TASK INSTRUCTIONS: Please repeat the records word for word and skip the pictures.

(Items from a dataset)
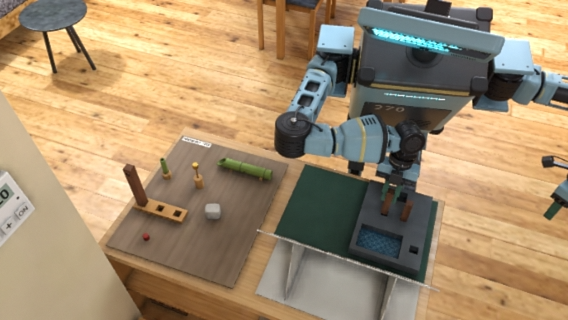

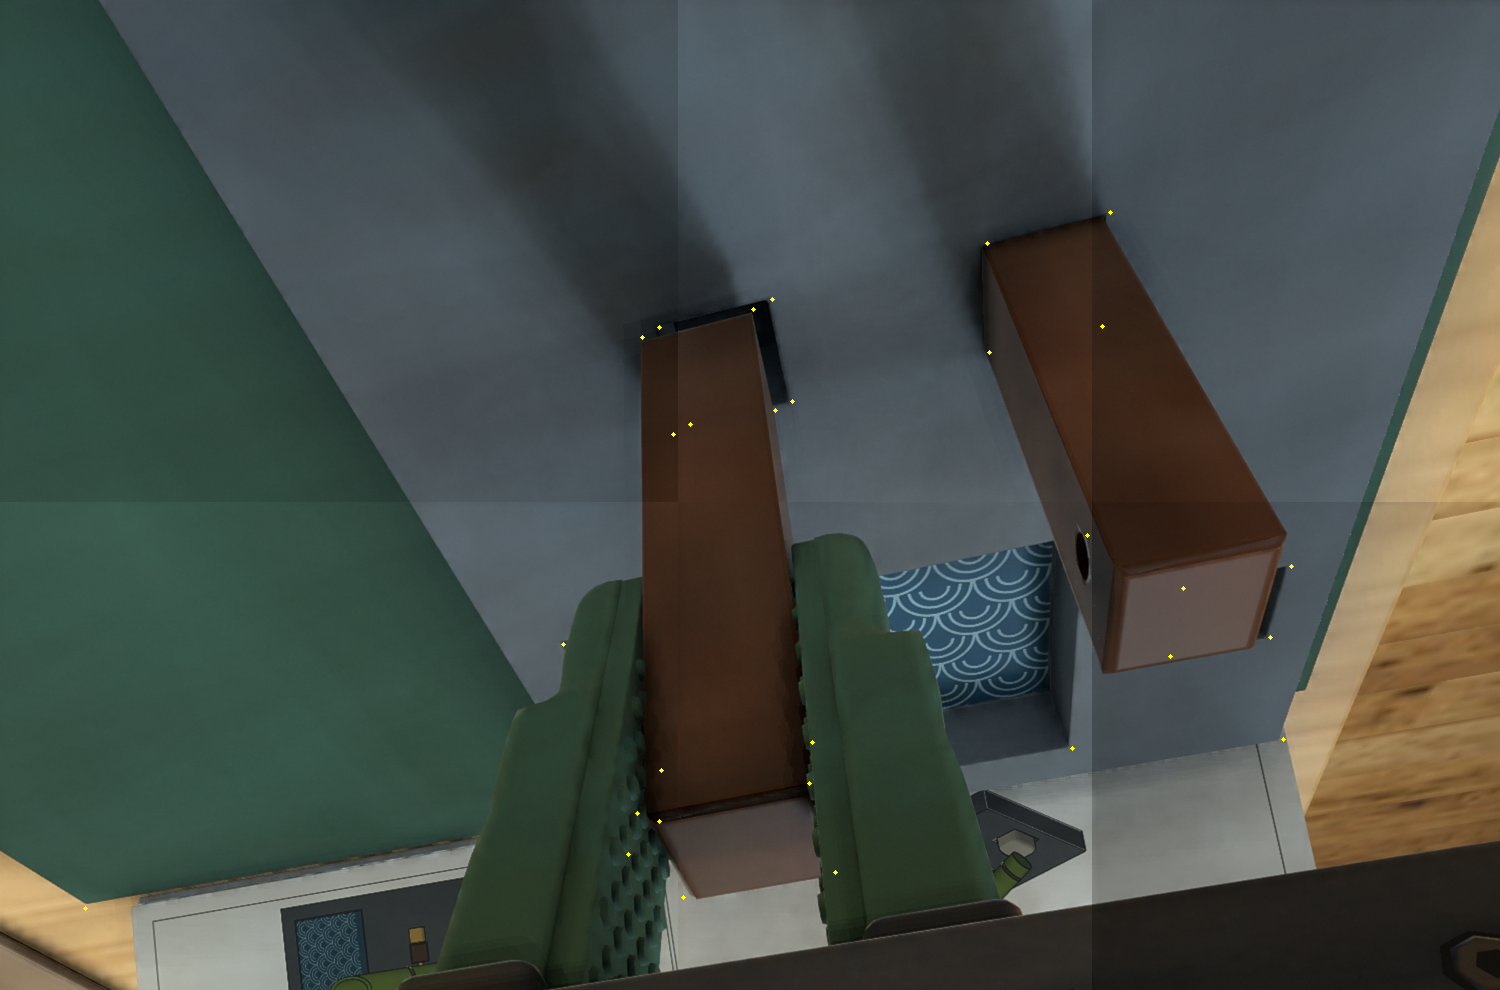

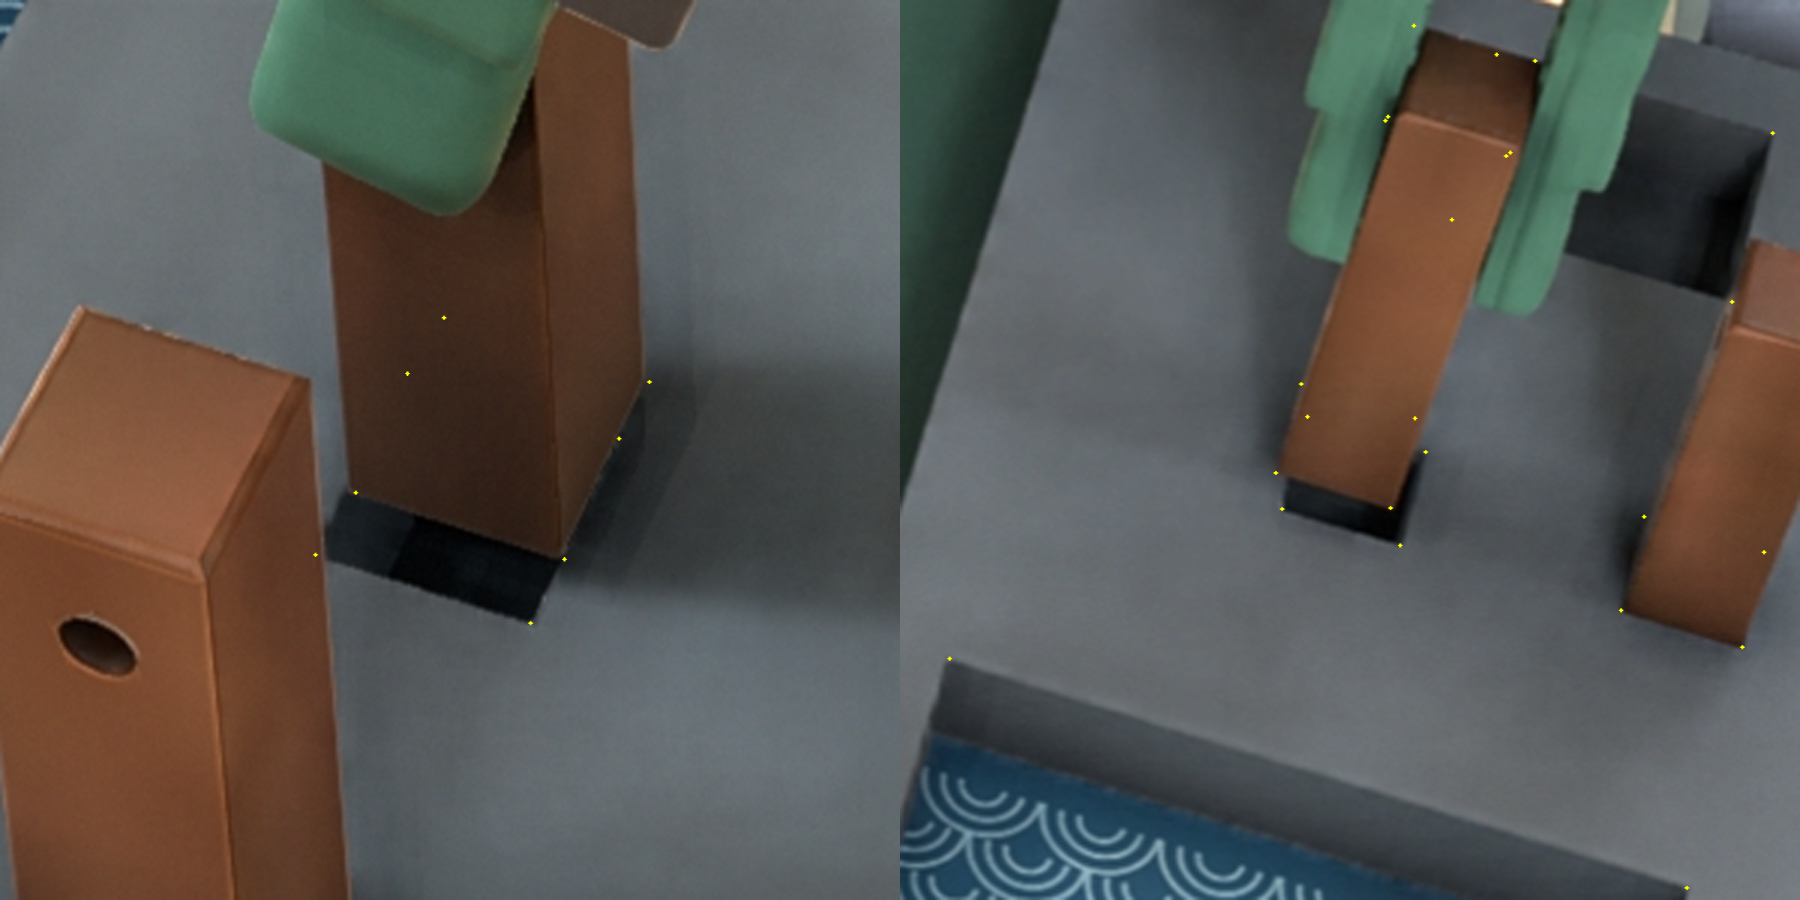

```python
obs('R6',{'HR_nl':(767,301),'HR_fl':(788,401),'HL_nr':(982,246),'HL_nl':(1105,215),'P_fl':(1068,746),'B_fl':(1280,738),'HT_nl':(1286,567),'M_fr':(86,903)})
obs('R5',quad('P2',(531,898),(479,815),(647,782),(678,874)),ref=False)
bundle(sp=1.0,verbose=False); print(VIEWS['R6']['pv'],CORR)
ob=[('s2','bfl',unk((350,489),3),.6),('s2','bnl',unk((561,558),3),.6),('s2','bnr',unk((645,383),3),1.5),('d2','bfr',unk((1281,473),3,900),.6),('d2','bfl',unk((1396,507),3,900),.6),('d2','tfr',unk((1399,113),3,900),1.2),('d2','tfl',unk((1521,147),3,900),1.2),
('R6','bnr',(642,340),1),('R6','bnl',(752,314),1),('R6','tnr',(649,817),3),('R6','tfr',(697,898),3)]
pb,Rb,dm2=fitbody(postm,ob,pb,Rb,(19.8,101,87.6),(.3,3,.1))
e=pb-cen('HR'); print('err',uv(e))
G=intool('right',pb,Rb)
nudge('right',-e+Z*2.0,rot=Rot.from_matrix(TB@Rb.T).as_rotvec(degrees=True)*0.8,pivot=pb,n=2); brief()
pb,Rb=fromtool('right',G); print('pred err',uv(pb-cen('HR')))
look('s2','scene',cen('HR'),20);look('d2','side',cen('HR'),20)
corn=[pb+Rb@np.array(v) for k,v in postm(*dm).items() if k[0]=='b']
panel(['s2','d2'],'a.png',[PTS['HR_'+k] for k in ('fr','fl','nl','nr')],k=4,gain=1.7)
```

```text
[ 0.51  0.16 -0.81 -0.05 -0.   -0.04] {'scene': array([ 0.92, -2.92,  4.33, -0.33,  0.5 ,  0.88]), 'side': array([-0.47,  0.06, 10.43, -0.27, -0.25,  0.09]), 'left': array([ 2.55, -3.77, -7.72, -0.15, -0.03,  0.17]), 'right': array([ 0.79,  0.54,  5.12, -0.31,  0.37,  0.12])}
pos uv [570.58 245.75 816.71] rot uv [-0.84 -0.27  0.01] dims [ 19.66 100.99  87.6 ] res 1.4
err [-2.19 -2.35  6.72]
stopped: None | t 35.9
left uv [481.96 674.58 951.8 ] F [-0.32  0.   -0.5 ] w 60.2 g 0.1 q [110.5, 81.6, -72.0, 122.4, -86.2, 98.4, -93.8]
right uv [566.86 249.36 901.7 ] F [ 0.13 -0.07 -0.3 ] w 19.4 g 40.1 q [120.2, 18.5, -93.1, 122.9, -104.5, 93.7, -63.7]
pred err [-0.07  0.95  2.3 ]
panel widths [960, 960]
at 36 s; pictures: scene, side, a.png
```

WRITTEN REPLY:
```python
obs('R6',{'HR_nl':(767,301),'HR_fl':(788,401),'HL_nr':(982,246),'HL_nl':(1105,215),'P_fl':(1068,746),'B_fl':(1280,738),'HT_nl':(1286,567),'M_fr':(86,903)})
obs('R5',quad('P2',(531,898),(479,815),(647,782),(678,874)),ref=False)
bundle(sp=1.0,verbose=False); print(VIEWS['R6']['pv'],CORR)
ob=[('s2','bfl',unk((350,489),3),.6),('s2','bnl',unk((561,558),3),.6),('s2','bnr',unk((645,383),3),1.5),('d2','bfr',unk((1281,473),3,900),.6),('d2','bfl',unk((1396,507),3,900),.6),('d2','tfr',unk((1399,113),3,900),1.2),('d2','tfl',unk((1521,147),3,900),1.2),
('R6','bnr',(642,340),1),('R6','bnl',(752,314),1),('R6','tnr',(649,817),3),('R6','tfr',(697,898),3)]
pb,Rb,dm2=fitbody(postm,ob,pb,Rb,(19.8,101,87.6),(.3,3,.1))
e=pb-cen('HR'); print('err',uv(e))
G=intool('right',pb,Rb)
nudge('right',-e+Z*2.0,rot=Rot.from_matrix(TB@Rb.T).as_rotvec(degrees=True)*0.8,pivot=pb,n=2); brief()
pb,Rb=fromtool('right',G); print('pred err',uv(pb-cen('HR')))
look('s2','scene',cen('HR'),20);look('d2','side',cen('HR'),20)
corn=[pb+Rb@np.array(v) for k,v in postm(*dm).items() if k[0]=='b']
panel(['s2','d2'],'a.png',[PTS['HR_'+k] for k in ('fr','fl','nl','nr')],k=4,gain=1.7)
```

```text
[ 0.51  0.16 -0.81 -0.05 -0.   -0.04] {'scene': array([ 0.92, -2.92,  4.33, -0.33,  0.5 ,  0.88]), 'side': array([-0.47,  0.06, 10.43, -0.27, -0.25,  0.09]), 'left': array([ 2.55, -3.77, -7.72, -0.15, -0.03,  0.17]), 'right': array([ 0.79,  0.54,  5.12, -0.31,  0.37,  0.12])}
pos uv [570.58 245.75 816.71] rot uv [-0.84 -0.27  0.01] dims [ 19.66 100.99  87.6 ] res 1.4
err [-2.19 -2.35  6.72]
stopped: None | t 35.9
left uv [481.96 674.58 951.8 ] F [-0.32  0.   -0.5 ] w 60.2 g 0.1 q [110.5, 81.6, -72.0, 122.4, -86.2, 98.4, -93.8]
right uv [566.86 249.36 901.7 ] F [ 0.13 -0.07 -0.3 ] w 19.4 g 40.1 q [120.2, 18.5, -93.1, 122.9, -104.5, 93.7, -63.7]
pred err [-0.07  0.95  2.3 ]
panel widths [960, 960]
at 36 s; pictures: scene, side, a.png
```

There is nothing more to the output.